Persa tra questi pensieri, lascio vagare il mio sguardo sul suo bel viso e l'ombra di un sorriso fa capolino sulle sue labbra. I suoi occhi verdi mi scrutano attenti, «A cosa pensi?», chiede in un sussurro quasi come volesse evitare che delle parole pronunciate a voce troppo alta potessero disturbarmi.

Avvampo al suono del tuo timbro caldo e profondo. A discapito di quello che mi ha detto a cena, è un attento lettore, percepisce i miei cambiamenti d'umore e sembra che riesca a cogliere in parte i miei pensieri. Balbetto invano qualche parola, troppo imbarazzata dalla piega che hanno appena preso. «Oh, niente... cioè stavo pensando a Sacré-Cœur e alla vista e...». Cerco invano una scusa, ma credo che Edoardo abbia capito benissimo a cosa stessi pensando perché una scintilla di malizia gli illumina lo sguardo, ma non dice niente che possa mettermi in imbarazzo, anzi mi sorride gentile.

«Già, la vista era meravigliosa», dice con una sicurezza tale che mi toglie il fiato non distogliendo mai i suoi occhi chiari dalle mie iridi scure. Sento la pelle d'oca formarsi sulle braccia, un piacevole calore risale lungo la spina dorsale e sento l'aria intorno a me crepitare come se stesse scorrendo dell'elettricità tra di noi in questo momento.

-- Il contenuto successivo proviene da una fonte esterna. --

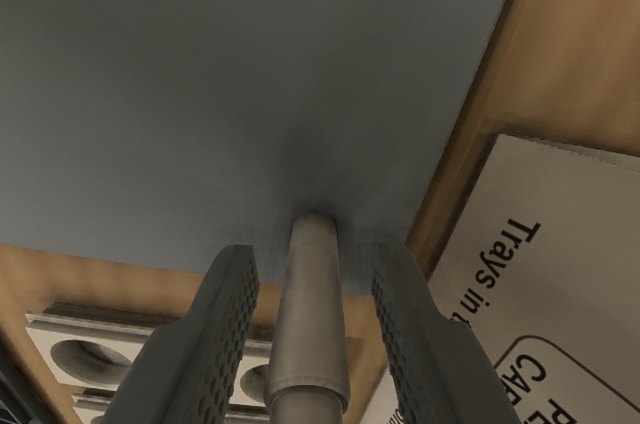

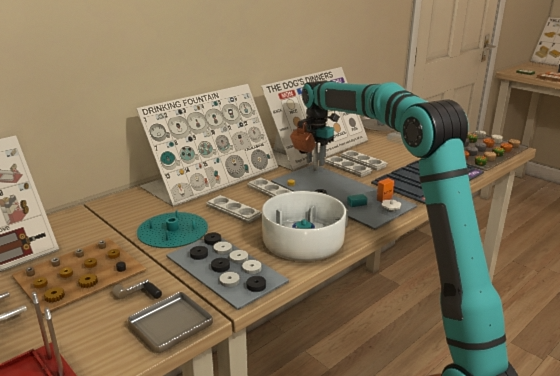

«Nous sommes arrivés», si schiarisce la gola, Jacques, l'autista, interrompendo la magia che si era creata e facendomi distogliere lo sguardo imbarazzata. Edoardo si schiarisce la gola e si passa una mano tra i capelli prima di scendere dalla macchina e aprirmi la portiera; mi tende una mano per aiutarmi a uscire e sento il suo pollice sfiorarmi leggero il dorso della mano. Sento quel lembo di pelle ardere al suo tocco mentre continua la sua dolce carezza accompagnandomi fino all'ingresso dell'albergo.

Istintivamente alzo lo sguardo e vedo che la luce della mia camera è accesa. Scuoto la testa, aguzzo la vista e vedo la sagoma di Aurora che sbircia dietro alla finestra.

Ovviamente! Come non avrebbe potuto sbirciare?

Alzo gli occhi al cielo e sbuffo una risata. Edoardo mi rivolge uno sguardo interrogativo alzando un sopracciglio. Gli indico la finestra sopra la nostra testa, «Quell'impicciona di Aurora ci sta spiando dalla finestra. Scommetto che è stata lì appostata per tutta la sera».